# Compactness of a closed subspace

I was looking at the following proposition :

"Every closed subspace of a compact topological space is compact"

and I am wondering why the following proof is not good :

Let $$(X, \tau)$$ be a compact topological space and $$C \subset X$$ be a closed set in $$(X, \tau)$$ endowed with the induced topology $$\tau_{C}$$.

Let $$A$$ be an arbitrary set. For any open cover $$\mathcal{U} = (U_{\alpha})_{\alpha \in A}$$ of $$(X, \tau)$$, $$\mathcal{V} = (C \cap U_{\alpha})_{\alpha \in A} = (V_{\alpha})_{\alpha \in A}$$ is an open cover of $$(C, \tau_{C})$$.

Since $$(X, \tau)$$ is compact, for any open cover $$(U_{\alpha})_{\alpha \in A}$$ of $$(X, \tau)$$, there exists a finite subcover $$(U_{\alpha_{i}})_{i = 1, ..., n}$$.

So $$(V_{\alpha_{i}})_{i = 1, ..., n}$$ is a finite subcover for $$(C, \tau_{C})$$. $$\square$$

In that proof, we don't need the fact that $$C$$ is closed, but I cannot manage to convince myself that it's wrong (because if I replace $$C$$ by an open set, I think it works also and it is obviously a false statment).

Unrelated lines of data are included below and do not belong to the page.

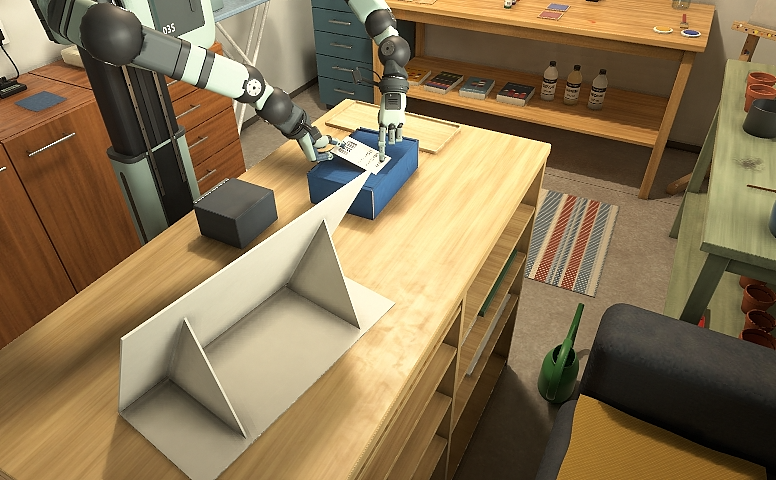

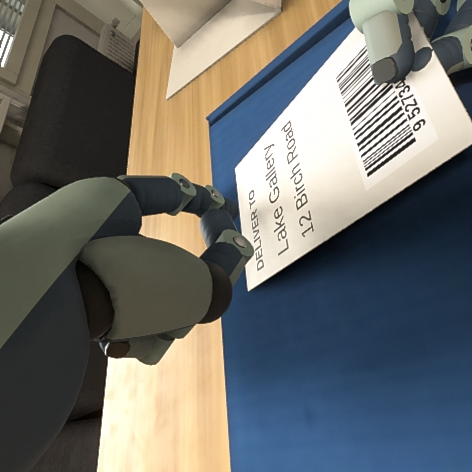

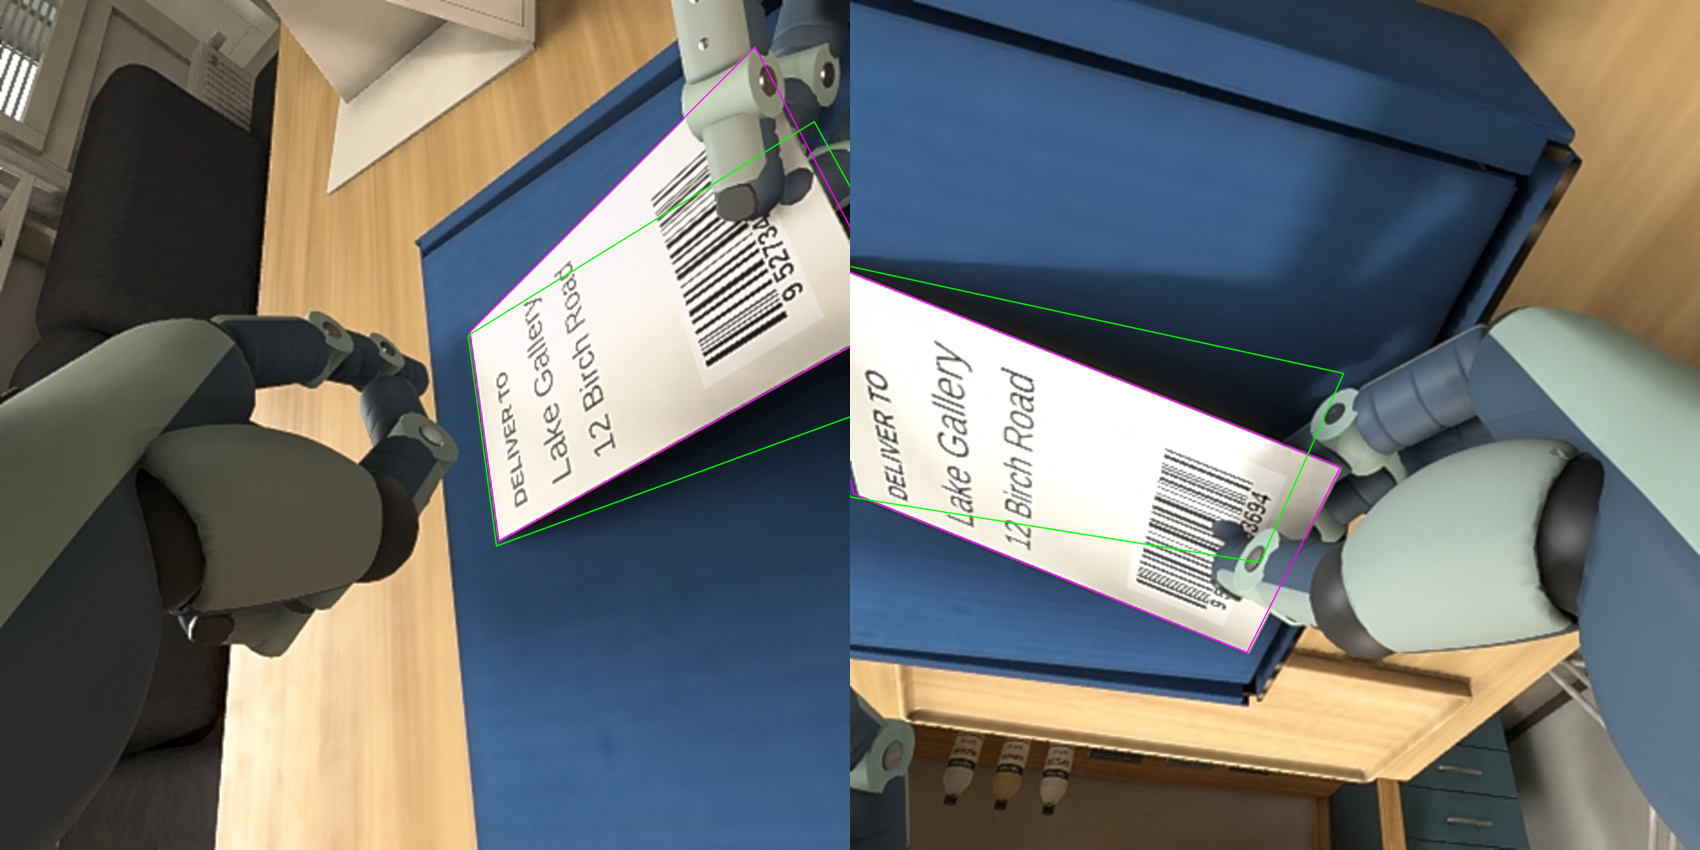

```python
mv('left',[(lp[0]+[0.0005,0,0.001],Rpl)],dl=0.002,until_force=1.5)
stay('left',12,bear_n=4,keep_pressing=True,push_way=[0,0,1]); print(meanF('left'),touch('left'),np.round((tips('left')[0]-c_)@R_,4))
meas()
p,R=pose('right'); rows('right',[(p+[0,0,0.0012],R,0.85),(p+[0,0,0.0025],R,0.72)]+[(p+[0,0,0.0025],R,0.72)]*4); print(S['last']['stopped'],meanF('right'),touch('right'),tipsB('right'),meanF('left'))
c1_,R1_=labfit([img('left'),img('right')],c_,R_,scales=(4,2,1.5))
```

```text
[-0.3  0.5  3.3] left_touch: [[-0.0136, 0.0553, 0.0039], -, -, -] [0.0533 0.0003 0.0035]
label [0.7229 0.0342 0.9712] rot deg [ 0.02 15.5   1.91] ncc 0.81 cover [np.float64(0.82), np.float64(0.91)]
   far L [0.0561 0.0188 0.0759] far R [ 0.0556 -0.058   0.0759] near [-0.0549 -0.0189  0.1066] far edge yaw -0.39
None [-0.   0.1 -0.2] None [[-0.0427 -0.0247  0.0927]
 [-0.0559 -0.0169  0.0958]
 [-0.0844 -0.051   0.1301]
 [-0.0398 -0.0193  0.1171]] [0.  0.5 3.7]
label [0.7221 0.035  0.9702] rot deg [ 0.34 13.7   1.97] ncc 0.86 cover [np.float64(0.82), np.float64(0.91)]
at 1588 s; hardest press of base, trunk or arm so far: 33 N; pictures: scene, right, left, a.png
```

No need to give me the usual proof (https://proofwiki.org/wiki/Closed_Subspace_of_Compact_Space_is_Compact) that I understand, I just don't get why the one above is not good.

• Don't you need to consider an open cover of $C$ (w.r.t. the topology $\tau_C$) in order to prove $C$ compact? – Lord Shark the Unknown Jan 25 at 18:18
• Yes, sorry I made a mistake. I meant : $\mathcal{V} = (C \cap U_{\alpha})$. – deeppinkwater Jan 25 at 18:22
• No, you need to start with an arbitrary open cover of $C$. – Ted Shifrin Jan 25 at 18:25
• Not all open covers of $C$ are of the form $\{C \cap U_{\alpha}\}_{\alpha \in I}$ where $\{U_{\alpha}\}_{\alpha \in I}$ is an open cover of $X$. – Rhys Steele Jan 25 at 18:26

It is not a good proof because you didn't prove that any open cover of $$C$$ has a finite subcover. You showed that if you take an open cover of $$X$$ and intersect all the sets in it with $$C$$ then you have a finite subcover. But what if you build an open cover of $$C$$ in a different way? For example, if you take the set $$(0,1)$$ then the open cover $$\{(\frac{1}{n},1)\}_{n=1}^\infty$$ has no finite subcover, despite $$(0,1)$$ being a subspace of $$[0,1]$$.
It is wrong because you did not take an open cover of $$C$$. Instead, you only considered open covers of a certain type.